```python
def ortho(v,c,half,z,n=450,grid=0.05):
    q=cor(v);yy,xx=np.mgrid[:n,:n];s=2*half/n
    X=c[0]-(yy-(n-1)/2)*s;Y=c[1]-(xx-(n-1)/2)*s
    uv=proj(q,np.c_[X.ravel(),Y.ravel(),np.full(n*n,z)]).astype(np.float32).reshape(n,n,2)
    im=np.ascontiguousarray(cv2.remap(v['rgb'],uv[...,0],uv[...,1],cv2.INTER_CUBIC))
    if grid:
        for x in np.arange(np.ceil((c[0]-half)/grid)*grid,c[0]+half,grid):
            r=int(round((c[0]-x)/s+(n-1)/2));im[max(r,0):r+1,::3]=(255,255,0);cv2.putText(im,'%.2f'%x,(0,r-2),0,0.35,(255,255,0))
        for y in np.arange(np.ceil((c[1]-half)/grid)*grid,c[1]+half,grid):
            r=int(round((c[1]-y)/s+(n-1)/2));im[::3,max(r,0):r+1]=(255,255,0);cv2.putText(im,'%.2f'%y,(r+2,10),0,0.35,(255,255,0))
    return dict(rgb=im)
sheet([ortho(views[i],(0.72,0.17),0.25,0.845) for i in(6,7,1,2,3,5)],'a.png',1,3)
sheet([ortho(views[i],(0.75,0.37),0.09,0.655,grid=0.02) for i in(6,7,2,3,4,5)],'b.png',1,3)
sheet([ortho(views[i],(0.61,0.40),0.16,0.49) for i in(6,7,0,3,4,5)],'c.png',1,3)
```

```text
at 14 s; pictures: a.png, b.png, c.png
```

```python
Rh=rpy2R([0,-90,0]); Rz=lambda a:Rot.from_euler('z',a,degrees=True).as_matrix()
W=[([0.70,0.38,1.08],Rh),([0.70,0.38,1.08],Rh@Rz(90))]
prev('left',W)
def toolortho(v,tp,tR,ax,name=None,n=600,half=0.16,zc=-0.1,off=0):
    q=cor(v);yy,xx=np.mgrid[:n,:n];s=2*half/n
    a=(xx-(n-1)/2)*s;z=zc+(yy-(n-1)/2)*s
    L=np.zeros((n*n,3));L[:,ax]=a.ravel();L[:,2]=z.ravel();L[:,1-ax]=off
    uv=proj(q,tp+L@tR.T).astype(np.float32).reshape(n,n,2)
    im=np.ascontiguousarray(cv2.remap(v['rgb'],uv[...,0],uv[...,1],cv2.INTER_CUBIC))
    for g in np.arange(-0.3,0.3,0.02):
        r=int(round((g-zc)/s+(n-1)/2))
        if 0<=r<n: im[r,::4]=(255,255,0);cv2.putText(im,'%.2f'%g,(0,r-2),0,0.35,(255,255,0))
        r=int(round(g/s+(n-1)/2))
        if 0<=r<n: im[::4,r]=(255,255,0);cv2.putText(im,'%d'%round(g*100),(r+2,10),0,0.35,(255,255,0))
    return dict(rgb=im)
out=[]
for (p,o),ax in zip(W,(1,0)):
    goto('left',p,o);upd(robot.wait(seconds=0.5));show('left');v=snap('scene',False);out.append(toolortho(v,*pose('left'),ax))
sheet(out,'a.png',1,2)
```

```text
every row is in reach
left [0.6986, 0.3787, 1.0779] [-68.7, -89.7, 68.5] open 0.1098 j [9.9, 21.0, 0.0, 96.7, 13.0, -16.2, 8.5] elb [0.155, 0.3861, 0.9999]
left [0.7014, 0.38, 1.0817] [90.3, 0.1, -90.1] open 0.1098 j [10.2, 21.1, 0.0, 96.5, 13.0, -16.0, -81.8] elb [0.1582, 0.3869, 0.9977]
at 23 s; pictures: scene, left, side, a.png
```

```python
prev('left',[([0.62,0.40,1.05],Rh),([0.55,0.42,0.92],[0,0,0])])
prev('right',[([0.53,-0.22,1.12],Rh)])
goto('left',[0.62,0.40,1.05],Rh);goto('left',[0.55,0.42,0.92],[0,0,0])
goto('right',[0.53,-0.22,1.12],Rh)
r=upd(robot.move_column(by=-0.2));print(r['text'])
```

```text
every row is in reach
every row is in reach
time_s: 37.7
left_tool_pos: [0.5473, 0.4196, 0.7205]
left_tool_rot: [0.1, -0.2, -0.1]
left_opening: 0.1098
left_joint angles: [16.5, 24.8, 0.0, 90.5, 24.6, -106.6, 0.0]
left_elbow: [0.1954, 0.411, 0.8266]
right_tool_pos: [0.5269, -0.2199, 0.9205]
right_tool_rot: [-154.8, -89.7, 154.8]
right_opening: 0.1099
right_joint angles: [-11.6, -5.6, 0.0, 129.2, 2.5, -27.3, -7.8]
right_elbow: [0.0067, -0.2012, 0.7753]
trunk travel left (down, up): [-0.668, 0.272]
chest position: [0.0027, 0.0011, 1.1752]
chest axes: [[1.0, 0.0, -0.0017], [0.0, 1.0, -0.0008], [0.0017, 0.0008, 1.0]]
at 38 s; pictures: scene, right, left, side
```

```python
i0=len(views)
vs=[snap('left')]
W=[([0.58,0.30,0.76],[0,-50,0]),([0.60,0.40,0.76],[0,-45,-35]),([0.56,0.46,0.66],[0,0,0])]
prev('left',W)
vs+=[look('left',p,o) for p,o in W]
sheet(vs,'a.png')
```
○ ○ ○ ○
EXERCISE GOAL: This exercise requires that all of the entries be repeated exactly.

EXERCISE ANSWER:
```python
def ortho(v,c,half,z,n=450,grid=0.05):
    q=cor(v);yy,xx=np.mgrid[:n,:n];s=2*half/n
    X=c[0]-(yy-(n-1)/2)*s;Y=c[1]-(xx-(n-1)/2)*s
    uv=proj(q,np.c_[X.ravel(),Y.ravel(),np.full(n*n,z)]).astype(np.float32).reshape(n,n,2)
    im=np.ascontiguousarray(cv2.remap(v['rgb'],uv[...,0],uv[...,1],cv2.INTER_CUBIC))
    if grid:
        for x in np.arange(np.ceil((c[0]-half)/grid)*grid,c[0]+half,grid):
            r=int(round((c[0]-x)/s+(n-1)/2));im[max(r,0):r+1,::3]=(255,255,0);cv2.putText(im,'%.2f'%x,(0,r-2),0,0.35,(255,255,0))
        for y in np.arange(np.ceil((c[1]-half)/grid)*grid,c[1]+half,grid):
            r=int(round((c[1]-y)/s+(n-1)/2));im[::3,max(r,0):r+1]=(255,255,0);cv2.putText(im,'%.2f'%y,(r+2,10),0,0.35,(255,255,0))
    return dict(rgb=im)
sheet([ortho(views[i],(0.72,0.17),0.25,0.845) for i in(6,7,1,2,3,5)],'a.png',1,3)
sheet([ortho(views[i],(0.75,0.37),0.09,0.655,grid=0.02) for i in(6,7,2,3,4,5)],'b.png',1,3)
sheet([ortho(views[i],(0.61,0.40),0.16,0.49) for i in(6,7,0,3,4,5)],'c.png',1,3)
```

```text
at 14 s; pictures: a.png, b.png, c.png
```

```python
Rh=rpy2R([0,-90,0]); Rz=lambda a:Rot.from_euler('z',a,degrees=True).as_matrix()
W=[([0.70,0.38,1.08],Rh),([0.70,0.38,1.08],Rh@Rz(90))]
prev('left',W)
def toolortho(v,tp,tR,ax,name=None,n=600,half=0.16,zc=-0.1,off=0):
    q=cor(v);yy,xx=np.mgrid[:n,:n];s=2*half/n
    a=(xx-(n-1)/2)*s;z=zc+(yy-(n-1)/2)*s
    L=np.zeros((n*n,3));L[:,ax]=a.ravel();L[:,2]=z.ravel();L[:,1-ax]=off
    uv=proj(q,tp+L@tR.T).astype(np.float32).reshape(n,n,2)
    im=np.ascontiguousarray(cv2.remap(v['rgb'],uv[...,0],uv[...,1],cv2.INTER_CUBIC))
    for g in np.arange(-0.3,0.3,0.02):
        r=int(round((g-zc)/s+(n-1)/2))
        if 0<=r<n: im[r,::4]=(255,255,0);cv2.putText(im,'%.2f'%g,(0,r-2),0,0.35,(255,255,0))
        r=int(round(g/s+(n-1)/2))
        if 0<=r<n: im[::4,r]=(255,255,0);cv2.putText(im,'%d'%round(g*100),(r+2,10),0,0.35,(255,255,0))
    return dict(rgb=im)
out=[]
for (p,o),ax in zip(W,(1,0)):
    goto('left',p,o);upd(robot.wait(seconds=0.5));show('left');v=snap('scene',False);out.append(toolortho(v,*pose('left'),ax))
sheet(out,'a.png',1,2)
```

```text
every row is in reach
left [0.6986, 0.3787, 1.0779] [-68.7, -89.7, 68.5] open 0.1098 j [9.9, 21.0, 0.0, 96.7, 13.0, -16.2, 8.5] elb [0.155, 0.3861, 0.9999]
left [0.7014, 0.38, 1.0817] [90.3, 0.1, -90.1] open 0.1098 j [10.2, 21.1, 0.0, 96.5, 13.0, -16.0, -81.8] elb [0.1582, 0.3869, 0.9977]
at 23 s; pictures: scene, left, side, a.png
```

```python
prev('left',[([0.62,0.40,1.05],Rh),([0.55,0.42,0.92],[0,0,0])])
prev('right',[([0.53,-0.22,1.12],Rh)])
goto('left',[0.62,0.40,1.05],Rh);goto('left',[0.55,0.42,0.92],[0,0,0])
goto('right',[0.53,-0.22,1.12],Rh)
r=upd(robot.move_column(by=-0.2));print(r['text'])
```

```text
every row is in reach
every row is in reach
time_s: 37.7
left_tool_pos: [0.5473, 0.4196, 0.7205]
left_tool_rot: [0.1, -0.2, -0.1]
left_opening: 0.1098
left_joint angles: [16.5, 24.8, 0.0, 90.5, 24.6, -106.6, 0.0]
left_elbow: [0.1954, 0.411, 0.8266]
right_tool_pos: [0.5269, -0.2199, 0.9205]
right_tool_rot: [-154.8, -89.7, 154.8]
right_opening: 0.1099
right_joint angles: [-11.6, -5.6, 0.0, 129.2, 2.5, -27.3, -7.8]
right_elbow: [0.0067, -0.2012, 0.7753]
trunk travel left (down, up): [-0.668, 0.272]
chest position: [0.0027, 0.0011, 1.1752]
chest axes: [[1.0, 0.0, -0.0017], [0.0, 1.0, -0.0008], [0.0017, 0.0008, 1.0]]
at 38 s; pictures: scene, right, left, side
```

```python
i0=len(views)
vs=[snap('left')]
W=[([0.58,0.30,0.76],[0,-50,0]),([0.60,0.40,0.76],[0,-45,-35]),([0.56,0.46,0.66],[0,0,0])]
prev('left',W)
vs+=[look('left',p,o) for p,o in W]
sheet(vs,'a.png')
```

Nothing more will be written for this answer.